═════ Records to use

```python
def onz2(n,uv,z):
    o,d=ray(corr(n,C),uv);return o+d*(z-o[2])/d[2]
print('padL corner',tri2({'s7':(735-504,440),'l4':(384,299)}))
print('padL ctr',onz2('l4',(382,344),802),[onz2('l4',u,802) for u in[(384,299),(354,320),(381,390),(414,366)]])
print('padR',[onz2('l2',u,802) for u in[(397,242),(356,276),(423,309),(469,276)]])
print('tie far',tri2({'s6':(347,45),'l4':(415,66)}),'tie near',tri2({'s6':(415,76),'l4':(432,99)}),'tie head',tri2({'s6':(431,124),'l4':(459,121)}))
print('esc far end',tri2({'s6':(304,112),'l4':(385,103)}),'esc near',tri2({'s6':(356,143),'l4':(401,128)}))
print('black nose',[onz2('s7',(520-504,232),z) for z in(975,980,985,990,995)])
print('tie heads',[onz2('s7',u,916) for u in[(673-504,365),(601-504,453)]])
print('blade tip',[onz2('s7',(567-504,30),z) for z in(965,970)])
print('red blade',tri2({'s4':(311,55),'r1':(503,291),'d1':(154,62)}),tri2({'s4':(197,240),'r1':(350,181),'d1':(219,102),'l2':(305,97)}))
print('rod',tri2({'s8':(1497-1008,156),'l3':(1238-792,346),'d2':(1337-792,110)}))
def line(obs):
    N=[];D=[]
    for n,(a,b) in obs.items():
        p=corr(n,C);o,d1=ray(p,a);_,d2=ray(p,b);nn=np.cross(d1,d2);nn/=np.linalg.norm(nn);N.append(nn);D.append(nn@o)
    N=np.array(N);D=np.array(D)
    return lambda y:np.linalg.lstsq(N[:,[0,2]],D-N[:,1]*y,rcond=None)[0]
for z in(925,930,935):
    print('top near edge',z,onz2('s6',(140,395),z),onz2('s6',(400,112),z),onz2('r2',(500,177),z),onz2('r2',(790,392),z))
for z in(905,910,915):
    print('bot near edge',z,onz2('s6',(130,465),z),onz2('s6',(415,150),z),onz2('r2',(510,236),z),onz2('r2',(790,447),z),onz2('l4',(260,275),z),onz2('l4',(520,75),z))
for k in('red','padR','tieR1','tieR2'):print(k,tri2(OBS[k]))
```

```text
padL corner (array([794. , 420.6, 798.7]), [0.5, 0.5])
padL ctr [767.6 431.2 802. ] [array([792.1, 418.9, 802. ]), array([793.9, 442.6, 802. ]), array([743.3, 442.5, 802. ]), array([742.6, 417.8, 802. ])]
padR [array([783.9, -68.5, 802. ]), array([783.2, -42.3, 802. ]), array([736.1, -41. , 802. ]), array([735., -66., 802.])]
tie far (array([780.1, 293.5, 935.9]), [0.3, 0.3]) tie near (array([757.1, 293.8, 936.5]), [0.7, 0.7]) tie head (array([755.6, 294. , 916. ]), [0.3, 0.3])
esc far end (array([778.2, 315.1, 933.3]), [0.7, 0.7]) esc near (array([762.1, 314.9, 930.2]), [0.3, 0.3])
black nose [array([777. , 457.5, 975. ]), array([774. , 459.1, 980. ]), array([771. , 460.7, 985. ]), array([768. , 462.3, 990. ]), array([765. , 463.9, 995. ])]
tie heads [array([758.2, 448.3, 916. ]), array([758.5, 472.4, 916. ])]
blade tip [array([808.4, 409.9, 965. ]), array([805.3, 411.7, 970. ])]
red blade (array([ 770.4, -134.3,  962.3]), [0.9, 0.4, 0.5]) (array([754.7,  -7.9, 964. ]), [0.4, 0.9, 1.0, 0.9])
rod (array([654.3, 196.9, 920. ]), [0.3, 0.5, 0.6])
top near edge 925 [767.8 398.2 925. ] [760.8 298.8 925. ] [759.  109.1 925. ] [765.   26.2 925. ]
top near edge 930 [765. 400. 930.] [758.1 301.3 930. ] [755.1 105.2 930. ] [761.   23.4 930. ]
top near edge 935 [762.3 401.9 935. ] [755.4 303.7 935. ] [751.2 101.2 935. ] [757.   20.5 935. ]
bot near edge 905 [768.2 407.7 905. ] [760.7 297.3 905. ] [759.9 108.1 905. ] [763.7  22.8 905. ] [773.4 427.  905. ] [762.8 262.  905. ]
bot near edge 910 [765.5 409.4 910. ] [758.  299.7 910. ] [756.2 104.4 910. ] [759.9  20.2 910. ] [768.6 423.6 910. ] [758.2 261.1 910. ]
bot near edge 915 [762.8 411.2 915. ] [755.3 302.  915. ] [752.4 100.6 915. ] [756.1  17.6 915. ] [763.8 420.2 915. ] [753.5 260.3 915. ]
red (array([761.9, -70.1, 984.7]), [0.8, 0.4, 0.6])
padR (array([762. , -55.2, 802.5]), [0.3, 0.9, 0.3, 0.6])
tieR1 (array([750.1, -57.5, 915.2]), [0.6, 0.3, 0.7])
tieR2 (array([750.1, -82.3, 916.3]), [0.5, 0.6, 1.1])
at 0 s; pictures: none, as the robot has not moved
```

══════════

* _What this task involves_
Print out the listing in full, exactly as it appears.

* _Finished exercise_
```python
def onz2(n,uv,z):
    o,d=ray(corr(n,C),uv);return o+d*(z-o[2])/d[2]
print('padL corner',tri2({'s7':(735-504,440),'l4':(384,299)}))
print('padL ctr',onz2('l4',(382,344),802),[onz2('l4',u,802) for u in[(384,299),(354,320),(381,390),(414,366)]])
print('padR',[onz2('l2',u,802) for u in[(397,242),(356,276),(423,309),(469,276)]])
print('tie far',tri2({'s6':(347,45),'l4':(415,66)}),'tie near',tri2({'s6':(415,76),'l4':(432,99)}),'tie head',tri2({'s6':(431,124),'l4':(459,121)}))
print('esc far end',tri2({'s6':(304,112),'l4':(385,103)}),'esc near',tri2({'s6':(356,143),'l4':(401,128)}))
print('black nose',[onz2('s7',(520-504,232),z) for z in(975,980,985,990,995)])
print('tie heads',[onz2('s7',u,916) for u in[(673-504,365),(601-504,453)]])
print('blade tip',[onz2('s7',(567-504,30),z) for z in(965,970)])
print('red blade',tri2({'s4':(311,55),'r1':(503,291),'d1':(154,62)}),tri2({'s4':(197,240),'r1':(350,181),'d1':(219,102),'l2':(305,97)}))
print('rod',tri2({'s8':(1497-1008,156),'l3':(1238-792,346),'d2':(1337-792,110)}))
def line(obs):
    N=[];D=[]
    for n,(a,b) in obs.items():
        p=corr(n,C);o,d1=ray(p,a);_,d2=ray(p,b);nn=np.cross(d1,d2);nn/=np.linalg.norm(nn);N.append(nn);D.append(nn@o)
    N=np.array(N);D=np.array(D)
    return lambda y:np.linalg.lstsq(N[:,[0,2]],D-N[:,1]*y,rcond=None)[0]
for z in(925,930,935):
    print('top near edge',z,onz2('s6',(140,395),z),onz2('s6',(400,112),z),onz2('r2',(500,177),z),onz2('r2',(790,392),z))
for z in(905,910,915):
    print('bot near edge',z,onz2('s6',(130,465),z),onz2('s6',(415,150),z),onz2('r2',(510,236),z),onz2('r2',(790,447),z),onz2('l4',(260,275),z),onz2('l4',(520,75),z))
for k in('red','padR','tieR1','tieR2'):print(k,tri2(OBS[k]))
```

```text
padL corner (array([794. , 420.6, 798.7]), [0.5, 0.5])
padL ctr [767.6 431.2 802. ] [array([792.1, 418.9, 802. ]), array([793.9, 442.6, 802. ]), array([743.3, 442.5, 802. ]), array([742.6, 417.8, 802. ])]
padR [array([783.9, -68.5, 802. ]), array([783.2, -42.3, 802. ]), array([736.1, -41. , 802. ]), array([735., -66., 802.])]
tie far (array([780.1, 293.5, 935.9]), [0.3, 0.3]) tie near (array([757.1, 293.8, 936.5]), [0.7, 0.7]) tie head (array([755.6, 294. , 916. ]), [0.3, 0.3])
esc far end (array([778.2, 315.1, 933.3]), [0.7, 0.7]) esc near (array([762.1, 314.9, 930.2]), [0.3, 0.3])
black nose [array([777. , 457.5, 975. ]), array([774. , 459.1, 980. ]), array([771. , 460.7, 985. ]), array([768. , 462.3, 990. ]), array([765. , 463.9, 995. ])]
tie heads [array([758.2, 448.3, 916. ]), array([758.5, 472.4, 916. ])]
blade tip [array([808.4, 409.9, 965. ]), array([805.3, 411.7, 970. ])]
red blade (array([ 770.4, -134.3,  962.3]), [0.9, 0.4, 0.5]) (array([754.7,  -7.9, 964. ]), [0.4, 0.9, 1.0, 0.9])
rod (array([654.3, 196.9, 920. ]), [0.3, 0.5, 0.6])
top near edge 925 [767.8 398.2 925. ] [760.8 298.8 925. ] [759.  109.1 925. ] [765.   26.2 925. ]
top near edge 930 [765. 400. 930.] [758.1 301.3 930. ] [755.1 105.2 930. ] [761.   23.4 930. ]
top near edge 935 [762.3 401.9 935. ] [755.4 303.7 935. ] [751.2 101.2 935. ] [757.   20.5 935. ]
bot near edge 905 [768.2 407.7 905. ] [760.7 297.3 905. ] [759.9 108.1 905. ] [763.7  22.8 905. ] [773.4 427.  905. ] [762.8 262.  905. ]
bot near edge 910 [765.5 409.4 910. ] [758.  299.7 910. ] [756.2 104.4 910. ] [759.9  20.2 910. ] [768.6 423.6 910. ] [758.2 261.1 910. ]
bot near edge 915 [762.8 411.2 915. ] [755.3 302.  915. ] [752.4 100.6 915. ] [756.1  17.6 915. ] [763.8 420.2 915. ] [753.5 260.3 915. ]
red (array([761.9, -70.1, 984.7]), [0.8, 0.4, 0.6])
padR (array([762. , -55.2, 802.5]), [0.3, 0.9, 0.3, 0.6])
tieR1 (array([750.1, -57.5, 915.2]), [0.6, 0.3, 0.7])
tieR2 (array([750.1, -82.3, 916.3]), [0.5, 0.6, 1.1])
at 0 s; pictures: none, as the robot has not moved
```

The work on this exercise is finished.